Als auch der Markus nicht mehr kam, war sie einsam, die Maria, eine Zeitlang. Hat allein geschaukelt. Aber dann ging der Tirschenreuter Alex spazieren, am Spielplatz vorbei. Hielt dort an. Sprach mit Maria. Der Alex, Leut, müsst ihr wissen, ist verheirat mit der Vroni vom Oberdorfer Sepp. Zwei Kinder hat er mit ihr. Ganz frisch. Aber er blieb stehen und sprach lange mit der Maria. Erst einen Abend, dann wieder und dann wieder. Und wenn mich mein Feldstecher nicht getäuscht hat, war er mit mehr als einem Finger in der Maria. Immer wieder.
Aber auch der Alex konnte nicht immer kommen. Trotzdem schaukelte Maria, immer ab 00:00 Uhr. Das Dorf reagiert, es gab mehr Spaziergänger. Der Anreiner Toni, der Weghammer Sepp. Nur als Beispiel. Alle beide, und sie wurden willkommen geheißen von dem Madl. Einer oben, einer unten. Einer hinten, einer vorn. Gott segne die Nachtausrüstung, die ich hab heimbringen können. Ist wie ein Krimi, was da zu sehen ist.
Dann ging der Untergrünger Xaver auf dem Rückweg von der Kneipe am Spielplatz vorbei, so langsam sprach es sich herum. Junggesellen oder frisch verheiratete Burschen, alte Männer oder die Bauern vom Stamm, sie alle wussten: Die Maria schaukelt.
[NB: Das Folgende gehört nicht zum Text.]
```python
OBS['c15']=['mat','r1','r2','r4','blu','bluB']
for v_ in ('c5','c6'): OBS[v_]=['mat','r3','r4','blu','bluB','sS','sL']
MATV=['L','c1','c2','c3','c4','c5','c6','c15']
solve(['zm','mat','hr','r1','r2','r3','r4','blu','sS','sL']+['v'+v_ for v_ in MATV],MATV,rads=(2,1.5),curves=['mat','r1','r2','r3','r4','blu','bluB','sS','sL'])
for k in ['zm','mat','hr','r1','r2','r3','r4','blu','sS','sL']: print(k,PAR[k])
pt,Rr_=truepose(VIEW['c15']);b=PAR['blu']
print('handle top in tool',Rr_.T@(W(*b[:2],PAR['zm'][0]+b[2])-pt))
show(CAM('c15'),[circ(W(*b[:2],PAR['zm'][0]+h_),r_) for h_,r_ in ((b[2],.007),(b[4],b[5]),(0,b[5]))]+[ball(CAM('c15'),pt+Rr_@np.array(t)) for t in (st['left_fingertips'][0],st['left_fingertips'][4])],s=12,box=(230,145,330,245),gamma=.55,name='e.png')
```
Und ist frisch bereit. Offen. Und so führte sie ihr Weg am Spielplatz vorbei, in der Nacht, zwischen null Uhr und zwei. Zur Marie, die nur allzu bereit war.
Ich hab mir das lange angesehen, immer wieder vom Balkon aus. Jede Nacht. Die Maria und dieser Mann, jener Mann. Wie sie da kniet im Sand vom Spielplatz. Oder ihre Beine spreizt auf der Schaukel. Hat ja nie lange gedauert. Mein Nachtsichtgerät hat so viele Details gezeigt, dass der kleine Teufel nicht drauf kommen kann, wieviel ich über ihn weiß.
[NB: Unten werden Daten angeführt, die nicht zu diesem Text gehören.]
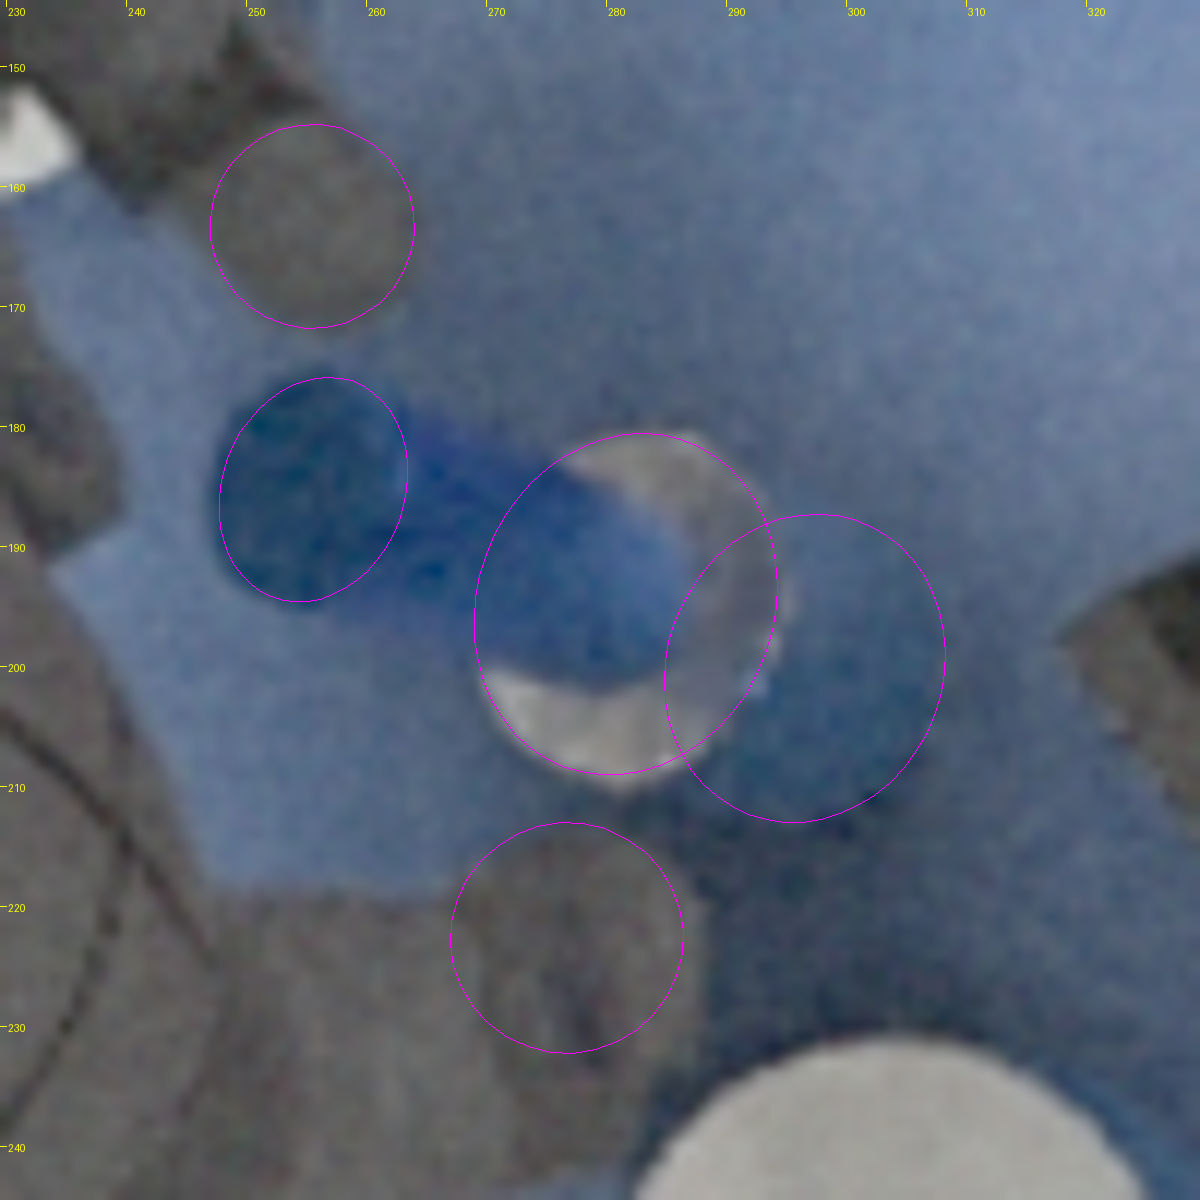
Ist schon klar, sie glaubt, die Maria, dass sie niemand gesehen hat, so mitten in der Nacht. Dass alle glauben, sie hätte nur geschaukelt. Dass niemand gesehen hätte, wie sie ihre Lippen so weit aufgemacht hat, dass sich da jemand reinschieben kann, der bereits verheiratet ist. Sie lebt wohl in einer Welt, in der sie rein und weiß ist, unbefleckt, obwohl so viele schon ihre Flecken auf ihrem Hemd hinterlassen haben.
Ich traue meinem Nachtsichtgerät. Es lügt nicht.
Heute Nacht schaukelt Maria wieder. Niemand sonst in Sicht. Und alle diejenigen, die sie die letzten Wochen hatte, bleiben heute Nacht zuhause. Heute, am heiligen Abend.
Ich packe mein Nachtsichtgerät ein. Heute werde ich hinaus gehen, zum Spielplatz. Weil: Maria schaukelt.